Capítulo 11

Lieneke daba vueltas entre los muebles antiguos de la casa al ritmo de los versos de la carta. Sus labios musitaban las felicitaciones que le había enviado su padre. Ya se sabía la carta rimada de memoria, pero aún la tenía escondida debajo de la cama; hacía varios días que no veía al doctor Kohly y no había podido devolvérsela. Se preguntaba si debía romperla en pedazos pequeños, pero decidió dejarla de momento tal y como estaba, debajo de la cama. No sabía cuándo volvería el médico; tampoco sabía cuándo volverían su esposa y sus padres. La señora Kohly se había sentido mal de repente y habían tenido que ir al hospital de la ciudad vecina. Lieneke se había quedado sola en casa. Estaban en plenas vacaciones de Navidad, y no había colegio. La casa estaba especialmente vacía y silenciosa, y no había ningún espíritu navideño. Lieneke se acercaba a las ventanas y miraba fuera la nieve que había cubierto el camino y adornado las ramas desnudas de los árboles. De vez en cuando flotaban en su cabeza las frases que le había escrito su padre: «Nadie se acuerda de mí, nadie es amable y formal». Se lo imaginaba yendo y viniendo por otras habitaciones, asomándose a la ventana para ver cuándo llegaba una carta para él.

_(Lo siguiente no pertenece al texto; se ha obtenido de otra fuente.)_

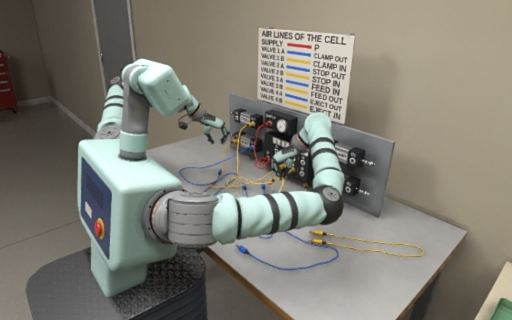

Exactamente igual que ella. Se preguntaba cuándo volvería Vonnet, y esperaba no tener que quedarse sola en la casa por la noche. Vonnet regresó al anochecer, le preparó algo de comer a Lieneke y la metió en la cama. Con el rostro impasible, no le dirigió siquiera la palabra. Por la mañana la despertó y luego volvió a marcharse. Klaus fue a verla unas horas más tarde, y Lieneke lo llevó a la gran biblioteca del médico. Él se quedó allí, con las manos metidas en los bolsillos de su enorme abrigo, impresionado.

—Jamás había visto tantos libros en una casa —dijo.

En la suya sólo había dos: el Antiguo y el Nuevo Testamento, mientras que en la biblioteca del médico había cientos de ellos.

—No estoy seguro de poder llevar a cabo mis planes —dijo con su tono serio.

—¿Qué planes? —preguntó Lieneke.

—Leer todos los libros de la gran biblioteca de Holanda —dijo Klaus, mientras sus inteligentes ojos inspeccionaban los estantes abarrotados—, no estoy seguro de que sea posible.

Lieneke le prestó dos: La cabaña del tío Tom y otro libro sobre grandes inventos. El primero lo metió en el bolsillo de, su abrigo y el segundo lo hojeó con curiosidad.

—Bueno, ¿puedes adivinar qué personaje de este libro me gustará más? —bromeó.

—No lo sé —respondió Lieneke, muy seria—, porque no lo he leído. Pero puedo predecir que será Van Leeuwenhoeck.

—¿Quién? —preguntó Klaus.

Y entonces Lieneke le habló del héroe de su padre, exactamente igual que lo contaba él siempre:

—Hace más de doscientos años vivió en Delft un hombre llamado Anton Van Leeuwenhoeck. Era comerciante, pero tenía la curiosidad de un científico. Él inventó el microscopio, para ver con él lo que el ojo no consigue ver. Sobre lo que vio en una gota de agua, y en las células del cuerpo, escribió teorías tan hermosas como la poesía. También construyó por sí mismo varios cientos de microscopios. —Lieneke concluyó el relato sobre Van Leeuwenhoeck con palabras de su padre—: Fue un gran holandés. Fue un gran hombre, ese Van Leeuwenhoeck —dijo, y miró a Klaus con una amplia sonrisa.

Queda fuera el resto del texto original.